19 Mar 2026

Our response to UK Covid-19 Inquiry Module 3 Report on the impact of the pandemic on healthcare systems in the four nations of the UK 

We welcome today the publication of the UK Covid-19 Inquiry Module 3 Report, focusing on the impact of the pandemic on healthcare systems, patients and healthcare workers in the four nations of the UK.  

The Report acknowledges the scale of the damage to our NHS and the human cost paid by our critical care services, recognising the enormity of the sacrifices made, the human life lost, and the ongoing trauma that is still felt across our critical care services today. 

In particular, we’re pleased to see a recognition of the need for increasing capacity in intensive care, improving data collection to streamline resources and for increasing support for healthcare workers. 
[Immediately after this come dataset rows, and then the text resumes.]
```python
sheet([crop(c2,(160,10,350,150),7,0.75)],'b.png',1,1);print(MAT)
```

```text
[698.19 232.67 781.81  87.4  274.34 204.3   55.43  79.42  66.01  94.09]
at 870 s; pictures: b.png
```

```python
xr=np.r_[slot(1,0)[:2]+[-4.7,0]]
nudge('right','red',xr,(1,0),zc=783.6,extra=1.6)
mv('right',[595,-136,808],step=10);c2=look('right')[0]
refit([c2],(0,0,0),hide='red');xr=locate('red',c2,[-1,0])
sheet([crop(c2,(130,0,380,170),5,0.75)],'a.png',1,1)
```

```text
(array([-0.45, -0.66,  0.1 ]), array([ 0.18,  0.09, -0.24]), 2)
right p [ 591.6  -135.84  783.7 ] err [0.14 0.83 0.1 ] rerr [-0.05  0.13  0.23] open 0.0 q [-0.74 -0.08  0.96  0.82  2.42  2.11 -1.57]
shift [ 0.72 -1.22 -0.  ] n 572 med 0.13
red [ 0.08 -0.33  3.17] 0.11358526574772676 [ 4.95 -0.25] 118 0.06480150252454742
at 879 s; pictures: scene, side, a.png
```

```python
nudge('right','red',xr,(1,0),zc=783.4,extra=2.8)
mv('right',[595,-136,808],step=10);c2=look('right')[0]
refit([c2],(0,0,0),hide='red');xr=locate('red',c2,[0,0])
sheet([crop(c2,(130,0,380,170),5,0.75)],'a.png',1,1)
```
However, intensive care did not cope; it barely survived. We met the demand solely due to the personal sacrifice of our multi-professional teams. Relying on staff to work punishing hours at a severe cost to their own physical and mental wellbeing is not a marker of resilience or good policy making, but a failure of infrastructure and workforce planning. We cannot, and will not, accept this as an operational baseline for future crises. 

Professor Shondipon Laha, President of the Intensive Care Society, says:

“I know from direct personal experience what it took for intensive care units to handle the Covid pandemic. It almost broke us. Six years on since the start of the first national lockdown, intensive care staff are still living with the consequence of what they experienced – the mental and physical exhaustion, the sense of helplessness from our lack of PPE, the fear of coming home and bringing the virus to our loved ones. For days, weeks and months. This is not coping; this is barely making it through, at an enormous human cost. 

“We cannot let any future crisis – be it another pandemic or a major conflict – be faced by our critical care services under similar conditions. It is dangerous and inhumane.” 

At the Society, we have no intention of standing still on the sidelines. We are working with the British Geriatrics Society to make sure we provide a unified voice for pandemic preparedness, in the hope that those in power will listen to the experts in good time in future.  

The UK’s current lack of baseline critical care capacity is no longer just a healthcare issue; it is a national security vulnerability. We hold serious concerns that the UK's intensive care infrastructure currently lacks the surge capacity to face another crisis – be it another global pandemic or war. We can’t let history repeat itself. 

We remain universally determined to see our demands for critical care implemented across the UK. 

We continue to call for: 

  1. The appointment of a National Critical Care Consultant to work with government and ensure clinical advice and real-time intensive care capacity are integrated into a National Risk Register. 

  1. Investment in a UK-wide, real-time intensive care dashboard for bed occupancy, staffing levels and patient outcomes. 

  1. Protection for the most vulnerable members of our community from the outset. 

  1. Protection and support for our intensive care workforce.  

We look forward to working with the Government to turn the brutally harsh lessons of the pandemic into impactful change for our NHS, to make sure a crisis such as this never repeats itself.